The city had just received a €22.6 million loan from the European Investment Bank, the EU bank, to invest in various initiatives. One of these was a thermal waterpark called Nymphaea, which was then given to Ioana’s employer to operate. So Ioana went to other parks in neighbouring countries to research best practices.

“It wasn’t for fun,” she stresses.

You don’t believe her? In every city that they visited, they went to the local waterpark, the zoo and… the cemetery. This surprising agenda is because Administraţia Domeniului Public SA in Oradea manages not only the waterpark, but also the local zoo, the city’s cemetery, and even a shelter for dogs. The company finances all of its activities out of its independent revenues.

Ioana is the IT manager in the municipal company. She oversees the websites for the zoo and the aqua park, the security of the websites, online promotion of the parks, customer support, and even the security system with all the surveillance cameras. She is also responsible for the IT system that allows clients of the waterpark to pay for services or open their lockers with a computer chip in their wristband—a system she saw in many of the other waterparks in Europe.

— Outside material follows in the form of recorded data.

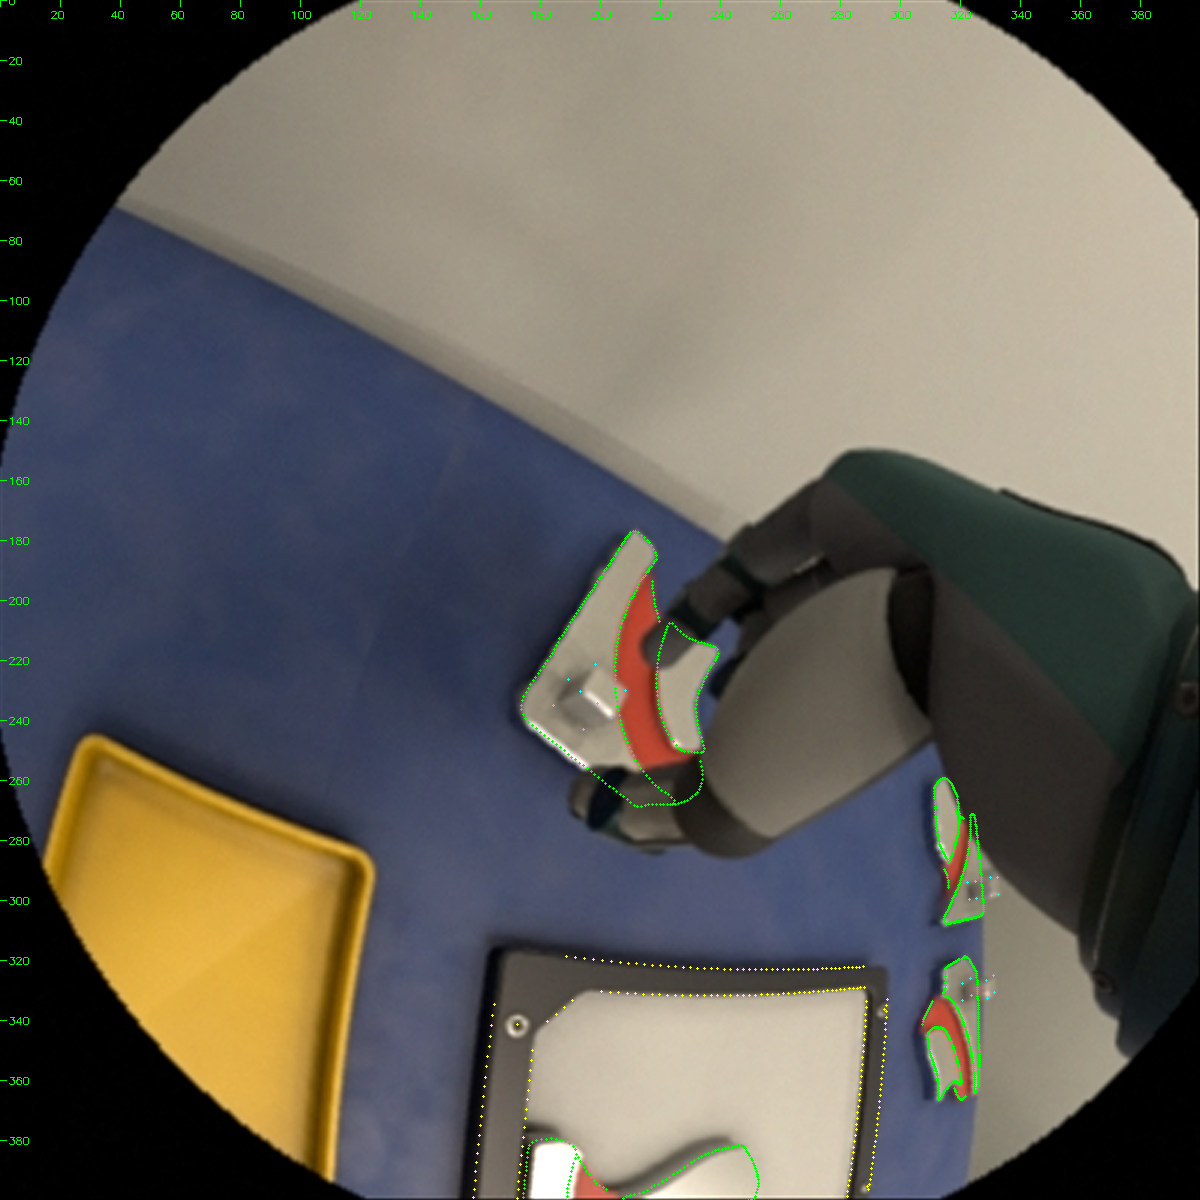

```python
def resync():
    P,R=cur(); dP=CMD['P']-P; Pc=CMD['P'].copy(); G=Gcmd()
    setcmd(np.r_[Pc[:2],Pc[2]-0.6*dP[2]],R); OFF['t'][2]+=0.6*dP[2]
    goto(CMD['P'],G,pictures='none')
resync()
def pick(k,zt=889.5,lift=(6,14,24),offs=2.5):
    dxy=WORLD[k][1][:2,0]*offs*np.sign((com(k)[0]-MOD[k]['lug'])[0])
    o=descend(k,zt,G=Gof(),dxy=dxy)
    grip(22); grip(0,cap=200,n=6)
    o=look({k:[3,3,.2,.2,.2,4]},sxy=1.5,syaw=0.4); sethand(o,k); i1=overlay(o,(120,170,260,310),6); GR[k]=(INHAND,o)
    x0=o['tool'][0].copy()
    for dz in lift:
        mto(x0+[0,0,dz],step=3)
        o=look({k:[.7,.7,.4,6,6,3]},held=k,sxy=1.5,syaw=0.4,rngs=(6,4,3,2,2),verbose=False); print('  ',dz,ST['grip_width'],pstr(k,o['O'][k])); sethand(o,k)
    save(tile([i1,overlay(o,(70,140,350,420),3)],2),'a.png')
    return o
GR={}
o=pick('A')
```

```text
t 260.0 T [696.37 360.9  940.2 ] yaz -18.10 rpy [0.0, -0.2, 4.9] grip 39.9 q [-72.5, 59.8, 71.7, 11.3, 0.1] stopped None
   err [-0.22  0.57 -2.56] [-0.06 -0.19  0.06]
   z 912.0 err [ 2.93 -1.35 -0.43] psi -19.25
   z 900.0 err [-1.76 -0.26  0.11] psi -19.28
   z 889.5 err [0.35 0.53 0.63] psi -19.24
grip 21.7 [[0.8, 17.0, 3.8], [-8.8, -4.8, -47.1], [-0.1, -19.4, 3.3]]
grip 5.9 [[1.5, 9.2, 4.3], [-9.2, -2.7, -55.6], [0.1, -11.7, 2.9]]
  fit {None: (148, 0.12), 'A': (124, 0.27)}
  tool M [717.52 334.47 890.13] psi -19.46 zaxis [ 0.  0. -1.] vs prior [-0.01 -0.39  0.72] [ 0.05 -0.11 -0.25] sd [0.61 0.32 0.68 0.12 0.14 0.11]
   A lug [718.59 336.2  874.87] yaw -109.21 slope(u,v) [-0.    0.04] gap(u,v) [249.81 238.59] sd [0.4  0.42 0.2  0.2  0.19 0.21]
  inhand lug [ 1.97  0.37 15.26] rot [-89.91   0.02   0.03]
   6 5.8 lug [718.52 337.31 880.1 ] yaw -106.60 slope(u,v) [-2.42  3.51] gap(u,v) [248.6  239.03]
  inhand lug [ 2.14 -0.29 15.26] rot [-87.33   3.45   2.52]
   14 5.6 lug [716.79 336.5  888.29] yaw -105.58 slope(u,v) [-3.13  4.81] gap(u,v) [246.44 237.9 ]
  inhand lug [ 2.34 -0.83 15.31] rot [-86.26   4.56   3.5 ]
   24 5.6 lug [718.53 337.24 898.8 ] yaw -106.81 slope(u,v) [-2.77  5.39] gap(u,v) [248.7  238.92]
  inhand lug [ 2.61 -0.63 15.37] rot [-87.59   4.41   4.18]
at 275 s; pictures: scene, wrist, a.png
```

Romania waterpark job fills the park

She is most proud of creating an online booking system for the park which allows clients to buy their tickets in advance—and not have to worry that once they show up, the park is already full.

“In summer we can fit 2 000 people in, but we were already fully booked through the online system for some of the holidays and for two weeks in August,” she says.

Ioana’s job is one of millions created with the support of the EU bank.  If you take the investments signed by the EIB Group in 2017 alone, for example, these are expected to have raised EU GDP by 1.1% and to have created 1.2 million jobs by 2021.  Even in 2036, there will still be a 0.7% increase in EU GDP as a result of the EIB's investments from that one single year, as well as 650,000 extra jobs.

The Oradea waterpark provides employment to a lot of young people. It currently employs 131 people, with an average age of just 26, and provides part-time jobs for many students. Ioana, a former stockbroker, found her current job when she heard that the municipal company about to start operating the waterpark has a manager with a “western vision”, looking to hire young people who share this outlook.

“He taught me that management can be done through a positive attitude, smiling, listening and applying rules in a transparent and uniform way,” Ioana says. She considers herself very lucky to be able to work in the team. Having obtained a Master’s degree in management, she’s still learning a lot more.

So is Ioana unhappy that in her missions to all the waterparks in Central Europe she did not get to go down all the exciting white-water raft rides? No, it turns out.

“I’m actually scared of the slides,” she says. One thing she’s definitely not scared of: new challenges.